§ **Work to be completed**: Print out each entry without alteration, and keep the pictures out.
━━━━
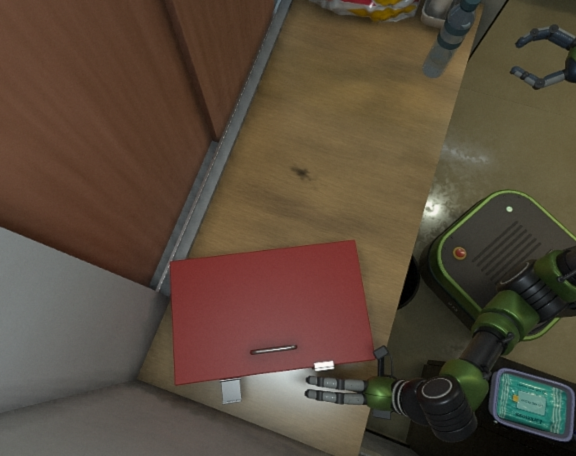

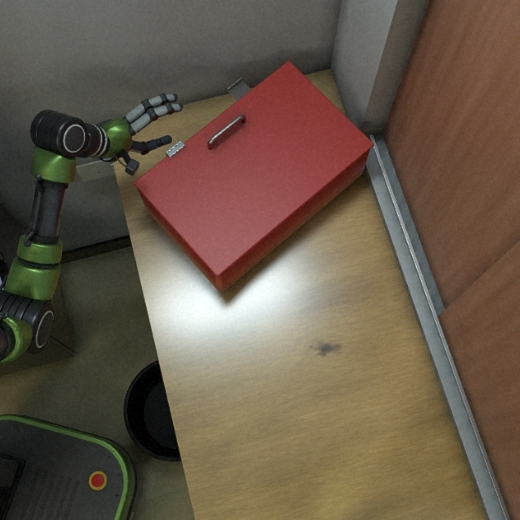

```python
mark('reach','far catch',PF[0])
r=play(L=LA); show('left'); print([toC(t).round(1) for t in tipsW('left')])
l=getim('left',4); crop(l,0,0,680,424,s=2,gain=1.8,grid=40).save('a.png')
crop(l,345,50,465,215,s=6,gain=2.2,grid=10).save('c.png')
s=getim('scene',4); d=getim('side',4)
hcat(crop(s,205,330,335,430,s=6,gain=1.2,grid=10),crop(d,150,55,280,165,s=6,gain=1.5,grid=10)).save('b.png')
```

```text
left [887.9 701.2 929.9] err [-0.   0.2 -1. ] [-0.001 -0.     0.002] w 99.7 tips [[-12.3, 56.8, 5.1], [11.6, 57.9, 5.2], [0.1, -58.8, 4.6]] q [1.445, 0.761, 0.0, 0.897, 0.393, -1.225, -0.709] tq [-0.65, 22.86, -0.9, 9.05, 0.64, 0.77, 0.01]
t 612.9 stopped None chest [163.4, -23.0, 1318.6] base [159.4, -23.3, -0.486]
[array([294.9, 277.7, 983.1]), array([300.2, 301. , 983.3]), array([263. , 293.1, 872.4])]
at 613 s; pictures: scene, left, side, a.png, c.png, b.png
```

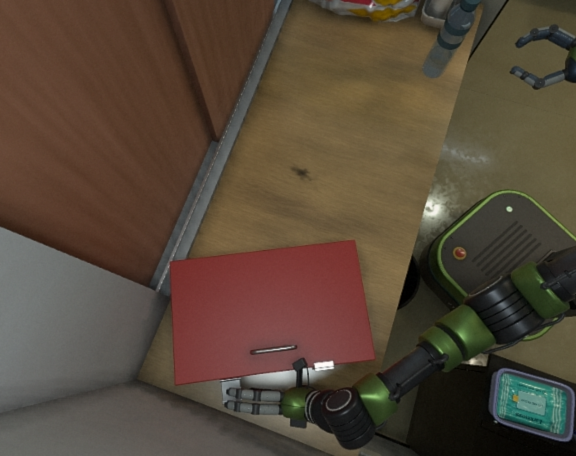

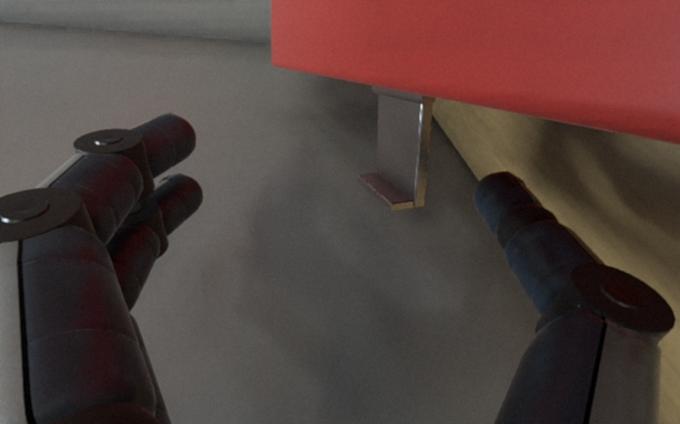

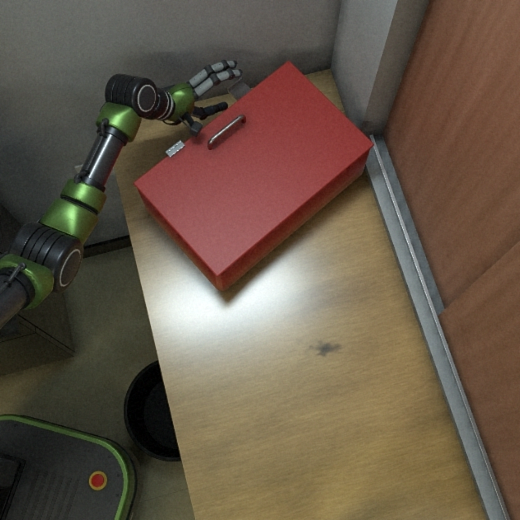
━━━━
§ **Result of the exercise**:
```python
mark('reach','far catch',PF[0])
r=play(L=LA); show('left'); print([toC(t).round(1) for t in tipsW('left')])
l=getim('left',4); crop(l,0,0,680,424,s=2,gain=1.8,grid=40).save('a.png')
crop(l,345,50,465,215,s=6,gain=2.2,grid=10).save('c.png')
s=getim('scene',4); d=getim('side',4)
hcat(crop(s,205,330,335,430,s=6,gain=1.2,grid=10),crop(d,150,55,280,165,s=6,gain=1.5,grid=10)).save('b.png')
```

```text
left [887.9 701.2 929.9] err [-0.   0.2 -1. ] [-0.001 -0.     0.002] w 99.7 tips [[-12.3, 56.8, 5.1], [11.6, 57.9, 5.2], [0.1, -58.8, 4.6]] q [1.445, 0.761, 0.0, 0.897, 0.393, -1.225, -0.709] tq [-0.65, 22.86, -0.9, 9.05, 0.64, 0.77, 0.01]
t 612.9 stopped None chest [163.4, -23.0, 1318.6] base [159.4, -23.3, -0.486]
[array([294.9, 277.7, 983.1]), array([300.2, 301. , 983.3]), array([263. , 293.1, 872.4])]
at 613 s; pictures: scene, left, side, a.png, c.png, b.png
```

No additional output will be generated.